Выждав несколько мгновений, пока взгляд Тоньки не прояснился, и уже более размеренно снова начал погружать свой отвердевший до боли член туда, поглубже, до упора. Наверное, Тоньке было даже немного больно, но она не отстранялась, а только глухо постанывала. Через минуту она скрестила ноги у меня за спиной, втискивая меня между своих раздвинутых ляжек, и её матка снова мощно запульсировала, пытаясь всосать отсутствующую сперму.
После её третьего оргазма, который тоже не заставил себя ждать, я почувствовал, что и сам уже не в силах сдерживаться. Непреодолимое желание излиться в это, такое желанное, женское тело охватило меня. Тонька поняла это по моим яростным толчкам и быстро зашептала: — Миленький, в меня нельзя, не надо в меня! Я в рот возьму!

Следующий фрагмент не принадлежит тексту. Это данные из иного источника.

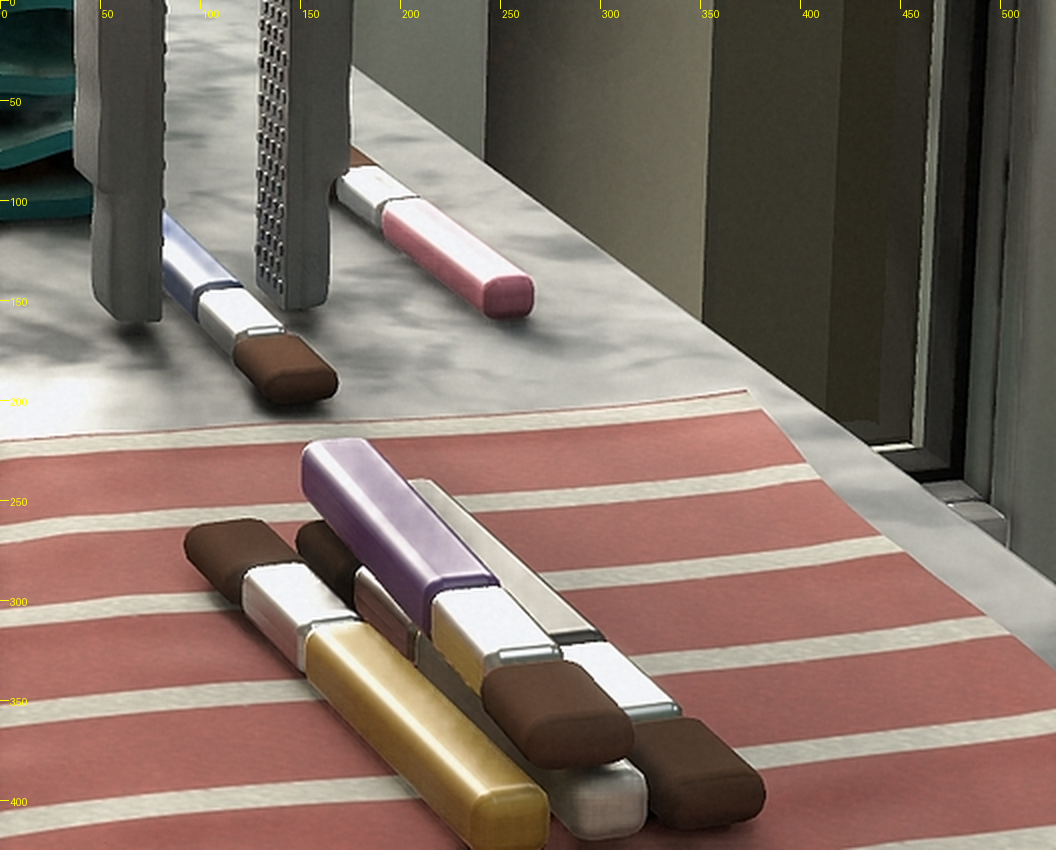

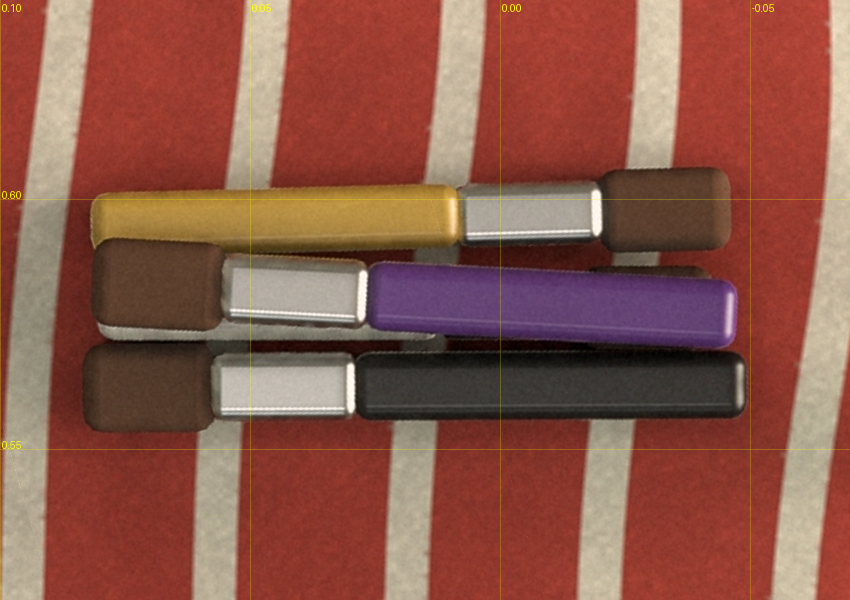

И хотя моё сознание уже было затуманено подступающей спермой, я усилием воли вырвал член и стал на колени. Тонька вывернулась из-под меня, приподнялась на локте и всосала мой мокрый, блестящий в свете свечи член почти до основания. Техника глубокого минета была явно ей не чужда. Да, повезло Витальке!
На входе головка члена явственно ощущала узость горла, на выходе язычок бешено обрабатывал уздечку. В моём перевозбуждённом состоянии выносить такое наслаждение долго было невозможно. Стиснув зубы, я терпел сколько мог, но через 20 секунд сдался. Сперма хлынула толчками и, казалось, они никогда не прекратятся. Ни до, ни после в моей жизни я никогда так обильно не кончал. В том же ритме двигалось и горло Тоньки, глотающей скользкий напиток с явным удовольствием. Под конец она облизала обмякшую головку, поцеловала её и благодарно взглянула на меня. Взгляд её был безмятежен и просветлён. — Всё, теперь уходи! А то искать будут.
Я бы конечно задержался на часок-другой, но она была права. Пора было делать ноги. Я натянул шорты, пошёл к двери. Обернулся. Свеча горела. Тонька смотрела мне вслед. Её бледные соски казались прилипшими к телу лепестками розы.
Вернувшись в свою хату, я нашумел, чтобы проснулась жена, для порядка устроил ей выговор, что бросила меня в чужой хате, и с наслаждением плюхнулся в кровать. Заснул мгновенно.
Утром проснулся от шума мотора. Вернулся Виталька, даже раньше, чем ожидал. Все вопросы решил успешно. Через день они должны были быть уже в аэропорту. Собрались быстро, заперли хату, в полдень уехали. Встретиться с Тонькой хоть раз глазами не удалось. Больше я её никогда не видел.
Наш отпуск тоже вскоре заканчивался. Без соседей стало скучно и пусто. Оставшиеся дни я посвятил углублённой ловле карасей.